The release date of Sarah Addison Allen's newest book, Lost Lake , is only three weeks away and I can tell you that it does not disappoint. Thank you Goodreads for the Advance Readers' Edition. Even if I hadn't won this book, I would have bought it right away. If you haven't had the pleasure of an introduction to Ms. Allen's work, now is the time to change that. Her characters are rich and filled with magic. These books may just be the thing to help you through the post holiday doldrums.
Lost Lake follows Kate, a newly widowed mother of a young daughter as she tries to find herself after a year of mourning. She takes her daughter Devin to visit the lake resort of her Great-Aunt Eby whom she has not seen since she was a child herself. It is here that Kate fully wakes up to the world around her, Eby realizes how important she still is to the people in her small town and in her newly reunited family, and Devin discovers a magic alligator intent upon saving them all.
I loved the flashbacks to Eby's 1962 honeymoon in Paris and how in love she and her husband George were. "He could have had his pick of beautiful belles....But he'd loved only Eby. You didn't need a mirror to tell you that you were beautiful when you had proof like that." Kate doesn't have the same feelings regarding her young marriage, but she is still heartbroken at its loss. Devin is a free-spirited child with her own sense of style. "She loved wearing stripes with polka dots, and tutus, and pink and green socks with orange patent-leather shoes. Devin could[n't] care less what people thought about her."
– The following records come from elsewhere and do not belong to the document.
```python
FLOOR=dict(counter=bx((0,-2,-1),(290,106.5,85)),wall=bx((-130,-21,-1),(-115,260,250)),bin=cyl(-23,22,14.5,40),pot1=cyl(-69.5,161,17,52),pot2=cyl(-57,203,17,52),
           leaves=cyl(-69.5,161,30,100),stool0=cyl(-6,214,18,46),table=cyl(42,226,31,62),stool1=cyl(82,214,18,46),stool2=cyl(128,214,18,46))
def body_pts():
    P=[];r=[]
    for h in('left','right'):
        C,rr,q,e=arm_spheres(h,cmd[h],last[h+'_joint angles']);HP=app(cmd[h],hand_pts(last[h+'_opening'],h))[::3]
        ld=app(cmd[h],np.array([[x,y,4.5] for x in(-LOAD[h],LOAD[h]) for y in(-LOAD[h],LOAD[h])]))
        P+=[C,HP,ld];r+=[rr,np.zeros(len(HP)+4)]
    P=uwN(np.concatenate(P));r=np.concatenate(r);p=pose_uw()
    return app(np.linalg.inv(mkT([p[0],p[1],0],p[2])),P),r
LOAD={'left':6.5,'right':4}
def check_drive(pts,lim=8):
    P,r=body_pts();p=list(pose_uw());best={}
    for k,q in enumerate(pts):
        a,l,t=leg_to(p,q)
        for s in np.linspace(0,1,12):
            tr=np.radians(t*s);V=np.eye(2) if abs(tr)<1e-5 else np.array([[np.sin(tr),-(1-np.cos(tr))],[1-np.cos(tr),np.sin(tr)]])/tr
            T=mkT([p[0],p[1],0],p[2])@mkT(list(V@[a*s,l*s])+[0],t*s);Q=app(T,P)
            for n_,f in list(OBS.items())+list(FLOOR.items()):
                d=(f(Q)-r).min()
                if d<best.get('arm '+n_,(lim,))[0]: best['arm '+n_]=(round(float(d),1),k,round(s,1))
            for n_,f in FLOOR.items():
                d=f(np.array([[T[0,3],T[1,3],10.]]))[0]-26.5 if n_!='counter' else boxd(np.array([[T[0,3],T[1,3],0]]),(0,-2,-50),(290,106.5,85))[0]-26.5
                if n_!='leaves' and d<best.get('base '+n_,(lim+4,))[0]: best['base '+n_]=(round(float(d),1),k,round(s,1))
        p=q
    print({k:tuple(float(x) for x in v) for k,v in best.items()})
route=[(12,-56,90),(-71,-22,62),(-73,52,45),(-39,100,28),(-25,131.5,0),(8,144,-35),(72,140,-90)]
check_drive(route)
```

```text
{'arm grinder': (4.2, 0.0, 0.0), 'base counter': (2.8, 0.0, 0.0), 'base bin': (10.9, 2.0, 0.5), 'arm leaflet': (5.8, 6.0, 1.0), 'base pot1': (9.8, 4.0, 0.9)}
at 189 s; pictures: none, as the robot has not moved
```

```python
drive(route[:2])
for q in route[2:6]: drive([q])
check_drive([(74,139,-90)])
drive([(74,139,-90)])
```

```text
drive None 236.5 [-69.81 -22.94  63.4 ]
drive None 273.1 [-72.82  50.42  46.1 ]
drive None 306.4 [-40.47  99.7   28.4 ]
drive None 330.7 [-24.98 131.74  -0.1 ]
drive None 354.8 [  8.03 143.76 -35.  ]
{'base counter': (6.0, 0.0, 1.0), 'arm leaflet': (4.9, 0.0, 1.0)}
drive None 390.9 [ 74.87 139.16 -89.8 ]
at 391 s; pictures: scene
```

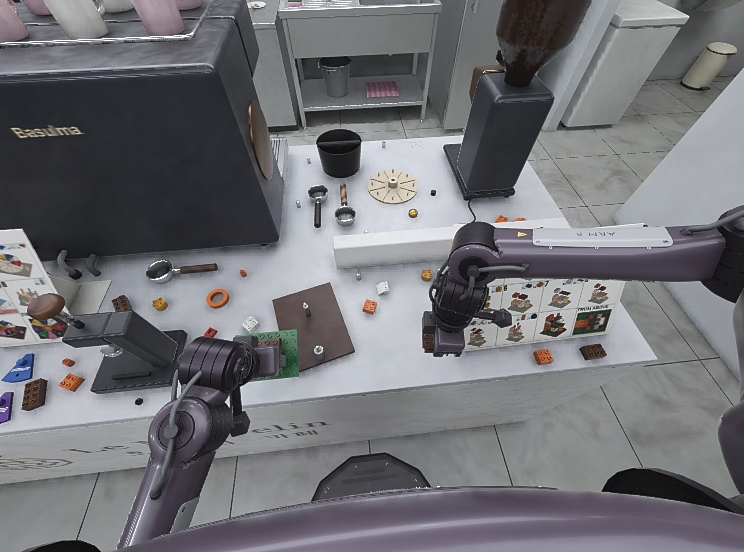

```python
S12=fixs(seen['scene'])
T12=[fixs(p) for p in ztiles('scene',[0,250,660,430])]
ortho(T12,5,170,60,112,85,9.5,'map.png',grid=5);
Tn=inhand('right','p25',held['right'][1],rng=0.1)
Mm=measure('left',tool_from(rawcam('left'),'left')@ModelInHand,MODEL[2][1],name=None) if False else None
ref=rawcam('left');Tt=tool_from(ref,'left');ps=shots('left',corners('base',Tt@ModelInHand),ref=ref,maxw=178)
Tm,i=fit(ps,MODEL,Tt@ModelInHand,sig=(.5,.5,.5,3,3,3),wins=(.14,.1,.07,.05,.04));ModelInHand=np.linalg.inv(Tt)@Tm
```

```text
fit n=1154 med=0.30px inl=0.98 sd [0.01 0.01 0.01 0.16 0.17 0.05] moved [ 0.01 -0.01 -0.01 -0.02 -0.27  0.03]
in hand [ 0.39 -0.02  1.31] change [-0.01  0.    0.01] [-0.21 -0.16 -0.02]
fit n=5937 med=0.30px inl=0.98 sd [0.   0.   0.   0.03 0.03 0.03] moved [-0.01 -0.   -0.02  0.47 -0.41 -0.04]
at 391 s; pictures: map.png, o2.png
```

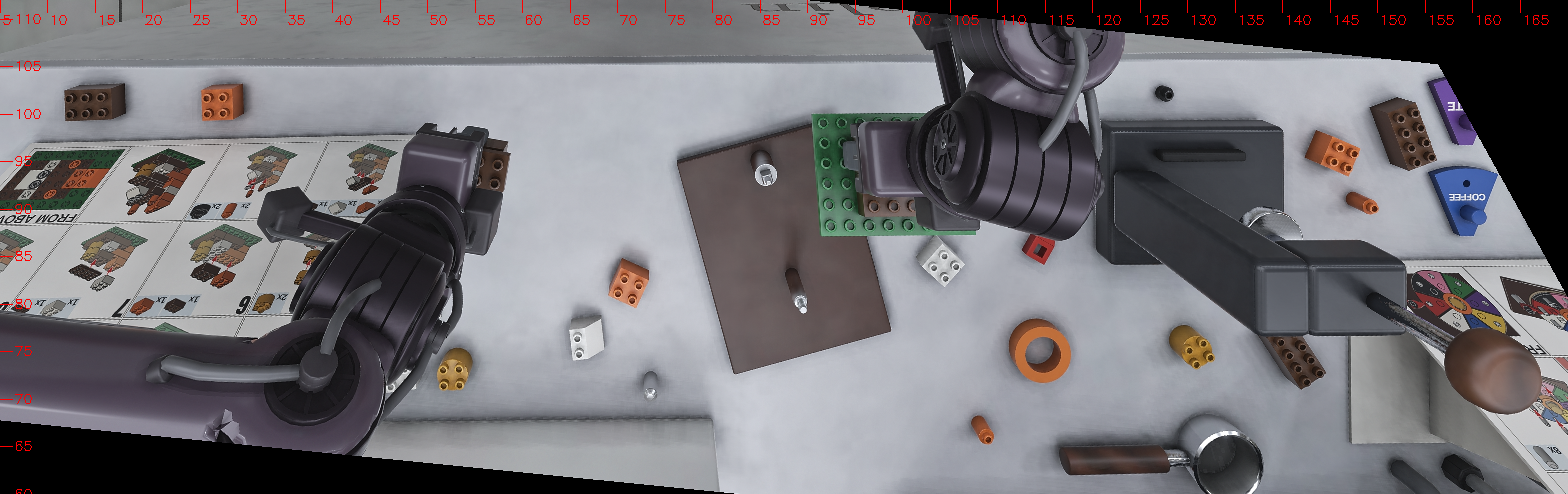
And as in any family, there is drama and conflict. Kate's mother-in-law, Cricket, swoops in to take over after the death of her son. She has very specific plans for Kate and Devin and those plans certainly don't include tutus or dress up clothes or butterfly wings. She orchestrates the sale of the business that Kate had run with her husband as well as the house Kate had inherited from her mother so that Kate and Devin can move in with her. Eby's extended honeymoon was seen as an escape as she and George tried to avoid Eby's family's feelings of entitlement to George's money. When they must finally return home, it is not to the welcome she had imagined.
I always enjoy reading books by Sarah Addison Allen and I eagerly anticipate each release. This is the first book that she has published after being diagnosed with breast cancer in 2011. Her readers are certainly grateful to have her back. I will leave you with this one last quote from which I think we can all learn:
"The trick to getting through life, she'd told him, is not to hate it when it isn't exactly how you think it should be."